HIVE Digital Technologies (HIVE) announced on Monday a strategic shift away from Bitcoin mining in Sweden, citing regulatory and tax challenges, while aggressively expanding its artificial intelligence (AI) and high-performance computing (HPC) data center capacity in Canada.
The company stated it is reducing Bitcoin hashrate production at its 7-megawatt facility in Boden, Sweden, and exploring a broader phase-out of its ASIC-based mining model in the country. This decision follows operational uncertainty created by Swedish authorities, who imposed a security deposit requirement tied to disputed tax assessments. HIVE contends these are "misapplications of existing tax rules," despite receiving supportive opinions from multiple law firms, a tier-1 accounting firm, and local VAT academics.
The transition is already in progress at the Boden site, which is being upgraded to Tier-III HPC standards to support enterprise-grade GPU clusters. Construction is underway, with the facility expected to host clusters based on NVIDIA's GB300 GPU architecture for AI training and inference workloads.
Concurrently, HIVE is significantly expanding its AI infrastructure footprint in Canada through its BUZZ High Performance Computing subsidiary.

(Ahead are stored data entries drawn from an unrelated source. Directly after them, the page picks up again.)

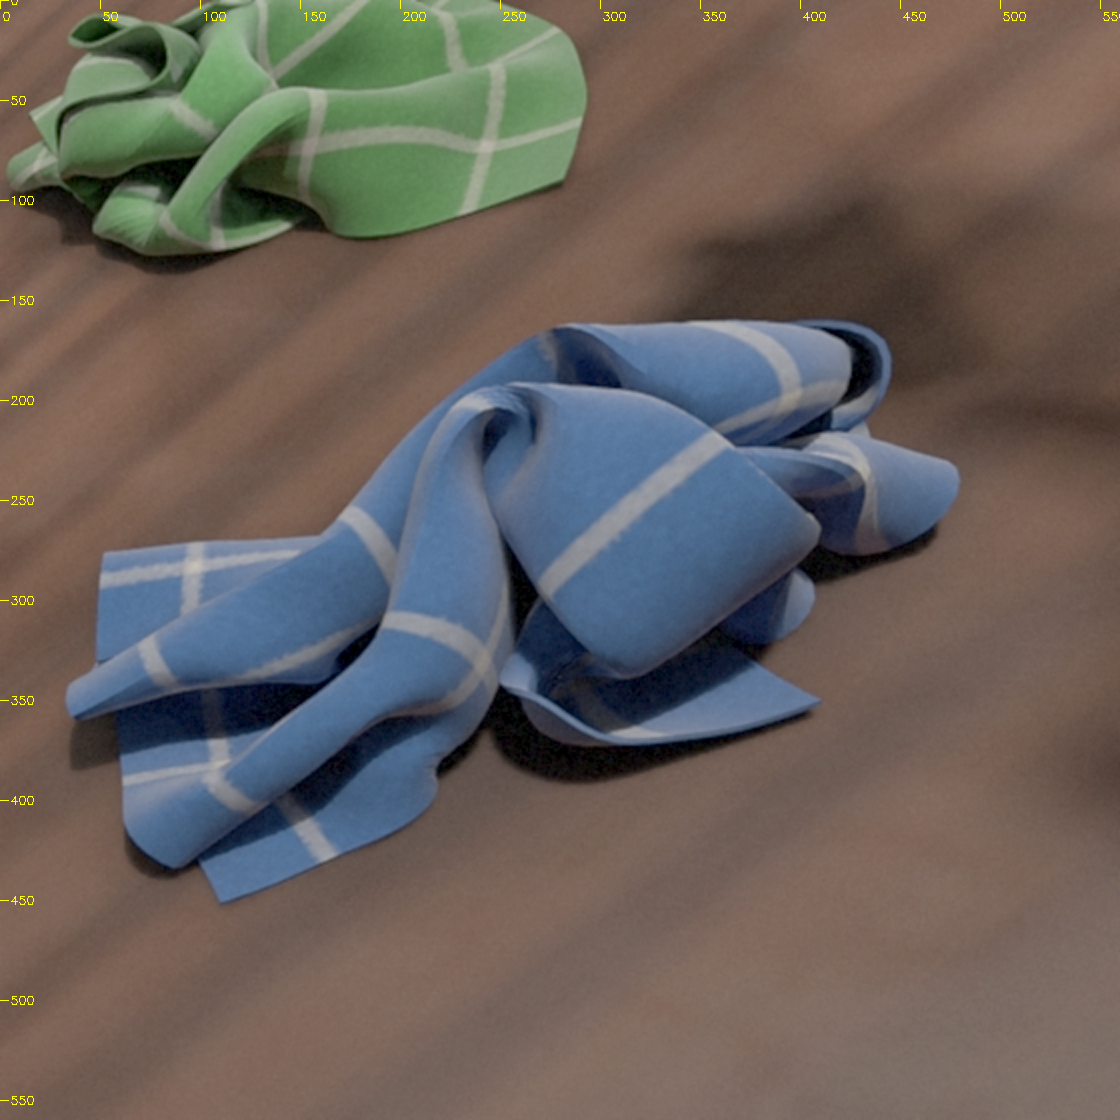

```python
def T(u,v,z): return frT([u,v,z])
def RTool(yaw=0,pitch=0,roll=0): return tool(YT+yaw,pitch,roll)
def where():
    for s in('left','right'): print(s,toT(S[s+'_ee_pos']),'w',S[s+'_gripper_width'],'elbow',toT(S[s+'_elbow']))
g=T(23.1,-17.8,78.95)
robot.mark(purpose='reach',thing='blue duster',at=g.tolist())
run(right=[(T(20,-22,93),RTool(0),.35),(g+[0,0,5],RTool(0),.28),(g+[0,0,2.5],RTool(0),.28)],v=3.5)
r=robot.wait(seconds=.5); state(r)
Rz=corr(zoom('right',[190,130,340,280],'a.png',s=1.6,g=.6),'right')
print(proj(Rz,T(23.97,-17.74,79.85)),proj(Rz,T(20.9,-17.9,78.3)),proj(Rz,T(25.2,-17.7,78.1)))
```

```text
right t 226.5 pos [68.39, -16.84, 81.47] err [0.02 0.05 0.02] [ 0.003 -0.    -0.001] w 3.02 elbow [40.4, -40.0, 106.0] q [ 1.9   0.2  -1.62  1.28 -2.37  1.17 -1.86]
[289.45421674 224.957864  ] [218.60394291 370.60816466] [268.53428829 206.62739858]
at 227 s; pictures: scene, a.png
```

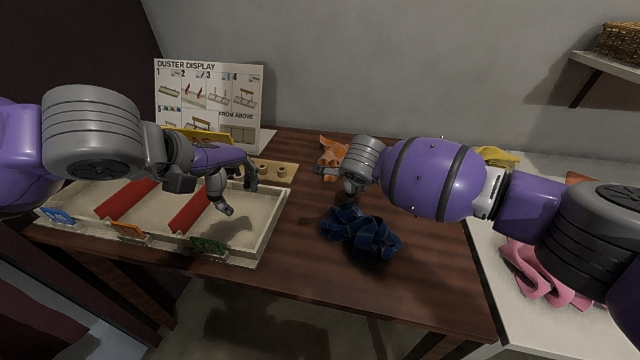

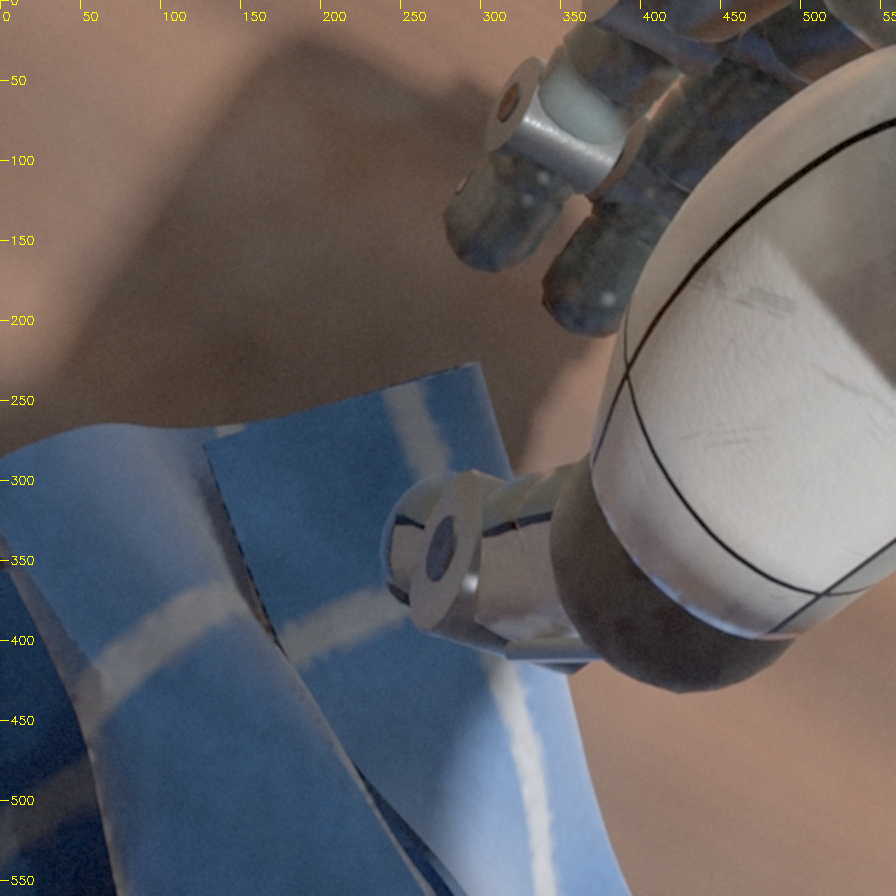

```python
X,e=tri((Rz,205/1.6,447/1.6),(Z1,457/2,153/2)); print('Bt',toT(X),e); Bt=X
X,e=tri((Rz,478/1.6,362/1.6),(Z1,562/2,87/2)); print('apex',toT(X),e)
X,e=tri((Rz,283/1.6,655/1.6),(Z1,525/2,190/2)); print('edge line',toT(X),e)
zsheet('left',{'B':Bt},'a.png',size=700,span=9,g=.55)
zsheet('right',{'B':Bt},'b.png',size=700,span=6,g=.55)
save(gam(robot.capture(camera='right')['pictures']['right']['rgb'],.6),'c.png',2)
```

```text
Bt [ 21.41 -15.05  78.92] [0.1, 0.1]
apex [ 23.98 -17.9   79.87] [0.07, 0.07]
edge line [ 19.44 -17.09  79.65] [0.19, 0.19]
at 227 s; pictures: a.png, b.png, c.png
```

In partnership with Bell Canada AI Fabric, the company plans to scale its capacity from 4 MW in Manitoba to 16.6 MW across two provinces. This includes a new colocation facility in British Columbia providing an immediate 5 MW of capacity, with an option to scale by an additional 7.6 MW.
HIVE estimates the new Canadian facilities could support the deployment of around 2,000 next-generation AI-optimized GPUs, complementing the roughly 2,000 GPUs at its existing Manitoba site. In total, the company has a near-term path to over 4,000 GPUs in Canada and a growth trajectory to more than 6,000 deployments. HIVE is targeting approximately $200 million in contracted annualized run-rate revenue from its HPC business by the end of its fiscal year on March 31, 2027.
This move reflects a broader trend among public Bitcoin miners diversifying revenue streams. While ASIC miners cannot run AI workloads, miners' power contracts, data center facilities, and cooling systems can be adapted for GPU clusters. Following the announcement, HIVE's stock traded up around 5.6% early Monday, though it remains down approximately 16.7% year-to-date.